Отступление. Александр Иванов после 1839 годаСюжет «Иванов после Иванова» в каком-то смысле повторяет сюжет «Брюллов после Брюллова». Академическая версия «Явления Мессии», скорее всего, почти полностью завершенная к 1839 году, вероятно, чем-то не удовлетворяла Иванова; он явно стремился к чему-то большему. Он слишком много вложил даже не в свою картину, а в самого себя, в свой внутренний образ, в свой миф, чтобы оставить «Явление» просто «махиной» на звание профессора Академии.

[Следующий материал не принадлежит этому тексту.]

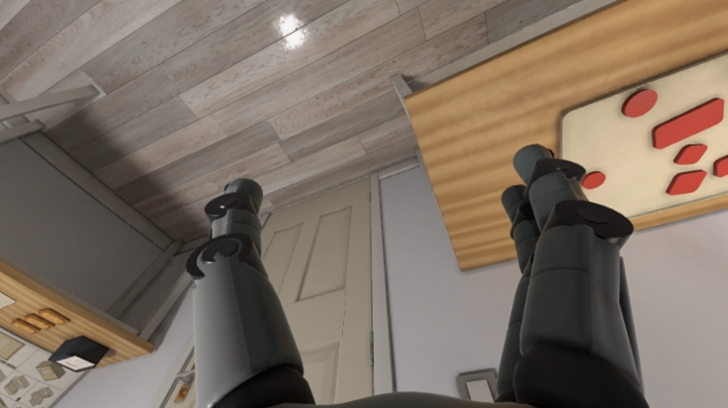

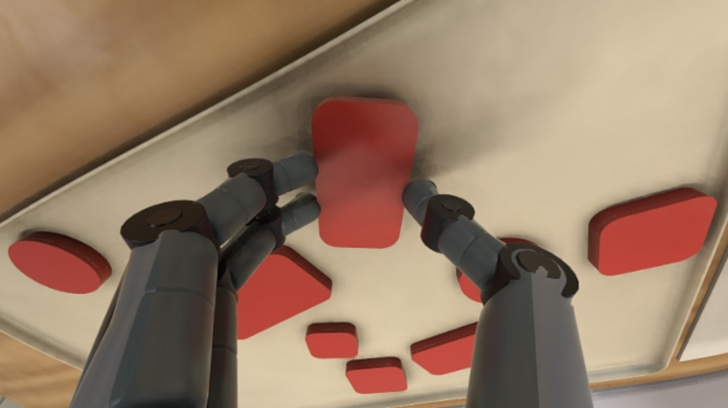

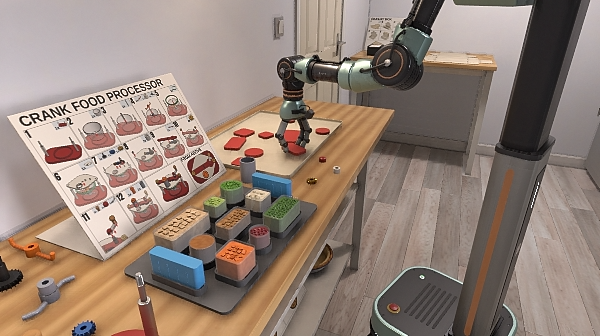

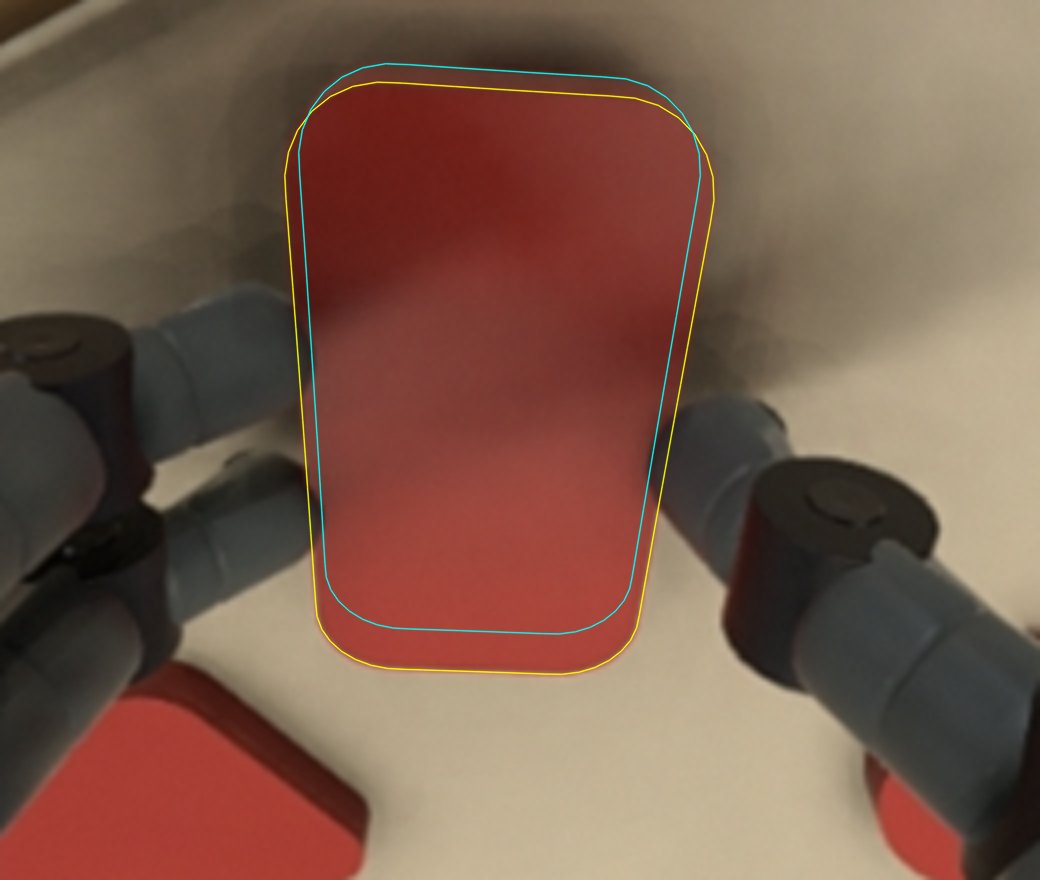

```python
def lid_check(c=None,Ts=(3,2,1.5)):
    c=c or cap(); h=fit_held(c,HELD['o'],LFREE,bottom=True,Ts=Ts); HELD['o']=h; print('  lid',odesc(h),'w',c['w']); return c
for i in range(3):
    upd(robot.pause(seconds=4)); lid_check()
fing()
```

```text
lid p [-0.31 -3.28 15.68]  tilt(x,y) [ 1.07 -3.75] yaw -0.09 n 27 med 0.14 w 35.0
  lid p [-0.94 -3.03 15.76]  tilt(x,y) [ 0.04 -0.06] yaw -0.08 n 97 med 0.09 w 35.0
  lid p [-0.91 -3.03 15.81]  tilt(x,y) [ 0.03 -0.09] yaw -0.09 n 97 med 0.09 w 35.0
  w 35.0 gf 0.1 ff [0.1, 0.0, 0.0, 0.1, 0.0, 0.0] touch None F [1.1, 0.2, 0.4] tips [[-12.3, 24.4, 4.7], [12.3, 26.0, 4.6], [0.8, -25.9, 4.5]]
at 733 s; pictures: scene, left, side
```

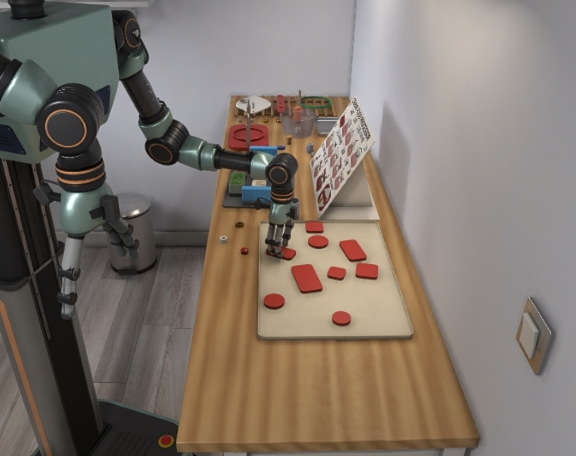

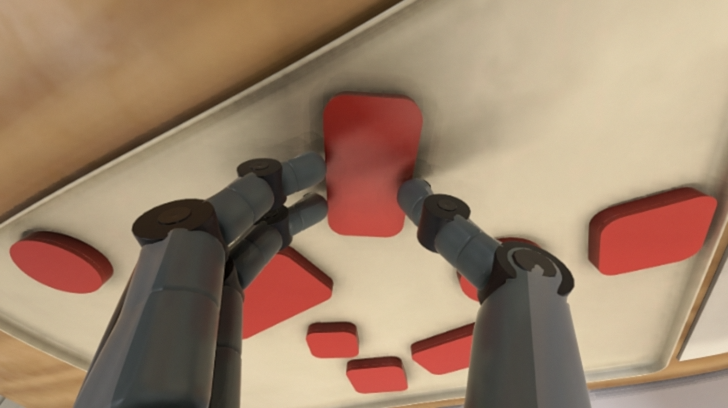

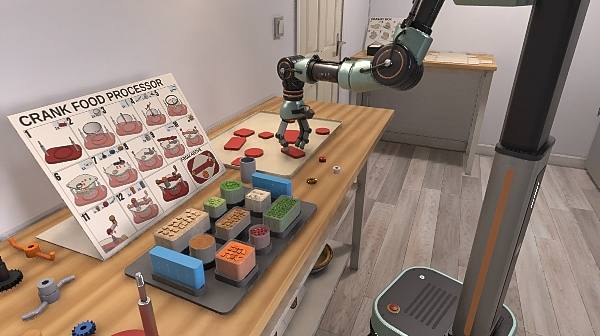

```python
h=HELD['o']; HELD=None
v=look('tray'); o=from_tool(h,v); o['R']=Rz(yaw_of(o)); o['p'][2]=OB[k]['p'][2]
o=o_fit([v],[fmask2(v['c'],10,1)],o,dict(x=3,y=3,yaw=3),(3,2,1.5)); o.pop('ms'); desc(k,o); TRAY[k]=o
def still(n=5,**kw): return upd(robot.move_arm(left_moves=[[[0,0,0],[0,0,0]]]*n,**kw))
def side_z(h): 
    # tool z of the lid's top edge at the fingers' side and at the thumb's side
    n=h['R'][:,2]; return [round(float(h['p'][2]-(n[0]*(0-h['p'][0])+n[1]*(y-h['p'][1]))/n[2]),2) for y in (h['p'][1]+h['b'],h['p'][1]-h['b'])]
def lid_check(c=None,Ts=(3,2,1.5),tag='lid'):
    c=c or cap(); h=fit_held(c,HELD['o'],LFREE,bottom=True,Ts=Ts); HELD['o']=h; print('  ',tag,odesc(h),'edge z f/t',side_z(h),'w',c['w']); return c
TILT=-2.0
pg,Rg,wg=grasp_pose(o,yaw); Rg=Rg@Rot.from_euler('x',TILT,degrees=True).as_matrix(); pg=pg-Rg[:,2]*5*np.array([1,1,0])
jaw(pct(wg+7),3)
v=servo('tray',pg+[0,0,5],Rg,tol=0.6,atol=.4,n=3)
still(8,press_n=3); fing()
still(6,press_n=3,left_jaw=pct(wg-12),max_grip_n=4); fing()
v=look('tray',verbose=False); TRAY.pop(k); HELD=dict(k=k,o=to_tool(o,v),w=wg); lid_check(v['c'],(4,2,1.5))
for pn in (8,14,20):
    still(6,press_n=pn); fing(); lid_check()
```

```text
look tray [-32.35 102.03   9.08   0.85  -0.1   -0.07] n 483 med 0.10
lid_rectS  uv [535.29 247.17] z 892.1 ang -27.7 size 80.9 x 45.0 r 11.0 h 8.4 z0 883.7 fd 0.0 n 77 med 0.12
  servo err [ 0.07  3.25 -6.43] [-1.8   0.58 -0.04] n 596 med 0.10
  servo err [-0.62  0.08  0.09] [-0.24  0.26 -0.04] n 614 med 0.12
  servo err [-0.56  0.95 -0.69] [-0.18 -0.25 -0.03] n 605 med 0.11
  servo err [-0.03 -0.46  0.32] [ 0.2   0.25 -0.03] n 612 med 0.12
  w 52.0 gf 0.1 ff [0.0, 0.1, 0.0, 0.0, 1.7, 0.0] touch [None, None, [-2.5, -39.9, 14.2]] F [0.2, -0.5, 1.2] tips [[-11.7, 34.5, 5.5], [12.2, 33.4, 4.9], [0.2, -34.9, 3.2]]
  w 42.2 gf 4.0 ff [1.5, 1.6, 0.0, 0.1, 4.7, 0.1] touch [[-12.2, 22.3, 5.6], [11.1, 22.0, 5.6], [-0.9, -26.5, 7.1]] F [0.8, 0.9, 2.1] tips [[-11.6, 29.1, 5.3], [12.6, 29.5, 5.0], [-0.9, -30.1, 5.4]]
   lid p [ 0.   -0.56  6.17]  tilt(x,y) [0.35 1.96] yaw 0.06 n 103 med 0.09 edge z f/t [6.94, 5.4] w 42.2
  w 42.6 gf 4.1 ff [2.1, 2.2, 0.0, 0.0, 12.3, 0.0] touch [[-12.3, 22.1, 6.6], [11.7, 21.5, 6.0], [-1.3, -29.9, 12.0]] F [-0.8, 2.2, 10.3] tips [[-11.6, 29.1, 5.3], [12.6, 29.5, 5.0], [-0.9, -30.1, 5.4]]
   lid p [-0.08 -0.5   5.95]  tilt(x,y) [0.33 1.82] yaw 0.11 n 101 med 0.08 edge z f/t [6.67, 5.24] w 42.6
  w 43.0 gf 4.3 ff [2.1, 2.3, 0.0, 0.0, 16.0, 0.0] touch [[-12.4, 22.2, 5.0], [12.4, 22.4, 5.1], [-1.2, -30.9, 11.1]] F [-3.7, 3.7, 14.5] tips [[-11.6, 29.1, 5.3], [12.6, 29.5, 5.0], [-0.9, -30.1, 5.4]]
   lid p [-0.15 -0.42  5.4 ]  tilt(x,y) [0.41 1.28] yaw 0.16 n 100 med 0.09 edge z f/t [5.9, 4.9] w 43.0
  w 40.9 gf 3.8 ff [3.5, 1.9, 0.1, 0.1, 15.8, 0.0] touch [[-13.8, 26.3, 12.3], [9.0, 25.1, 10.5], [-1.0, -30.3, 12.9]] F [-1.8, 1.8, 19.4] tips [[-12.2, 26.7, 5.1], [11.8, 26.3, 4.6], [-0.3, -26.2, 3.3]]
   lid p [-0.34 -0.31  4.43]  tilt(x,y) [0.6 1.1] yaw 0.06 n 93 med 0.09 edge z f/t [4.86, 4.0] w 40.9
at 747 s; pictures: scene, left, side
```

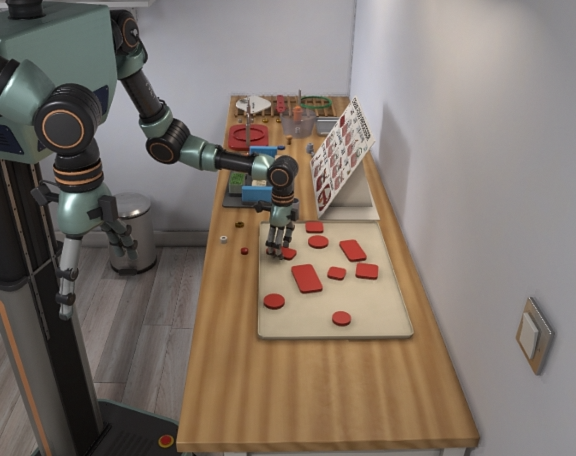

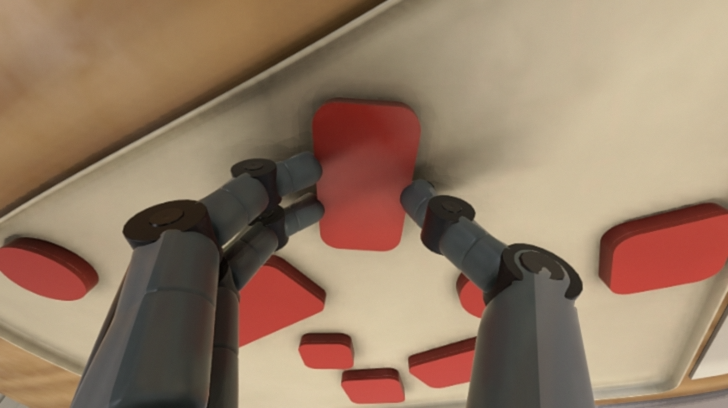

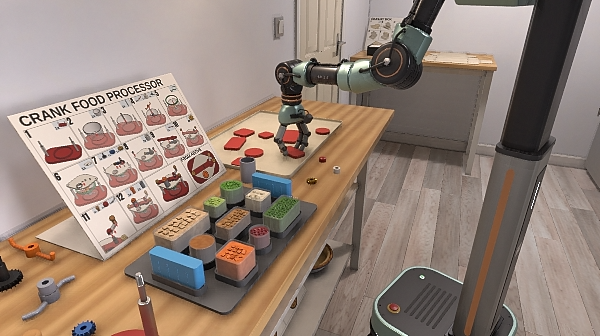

После 1839 года он попытался выйти за пределы академической программы, и это было движение в разных направлениях: и в направлении натурализма (искусства пейзажных и жанровых, в том числе этнографических штудий), и в направлении «программного искусства» (искусства почти абстрактных «идей», выраженных в лицах); но попытка насильственного усложнения академического искусства торсов и драпировок привела к распаду целостности.
Натурализм ИвановаПервый выход за пределы академического проекта связан с довольно свободно трактуемым «натурализмом» (первоначально абсолютно чуждым Иванову практически во всех проявлениях). В самом общем понимании натурализм — это нечто частное, локальное, специальное («местное», если говорить о пространстве, «историческое», если говорить о времени, «социальное», если говорить о человеческих отношениях) вместо универсального («мифологического»); вместо академизма. В случае с Ивановым — это начало внутреннего разрушения проекта «Явления Мессии» 1836 года, задуманного именно в контексте универсального.
На рубеже 1838 и 1839 годов у Иванова появляются жанровые акварели. Конечно, в первую очередь это объясняется появлением в Риме Гоголя (и Жуковского с наследником престола); альбомом наследника, для которого римскими пенсионерами и решено было сделать акварели на сюжеты местной жизни. Однако за этим обращением к tableau de genre можно увидеть и косвенное влияние «натуральной школы», именно в это время возникающей в России не только в беллетристике, но и в изобразительном искусстве. Акварели Иванова с вариациями одного сюжета — например, «Жених, выбирающий серьги для невесты (1838–1839, ГТГ)» и «Жених, выбирающий кольцо для невесты» (1839, ГРМ) — невыразительны и банальны (это самый примитивный вариант возникающей «натуральной школы» — скорее «костюмы», чем «нравы»), но важен сам факт обращения Иванова к этому материалу.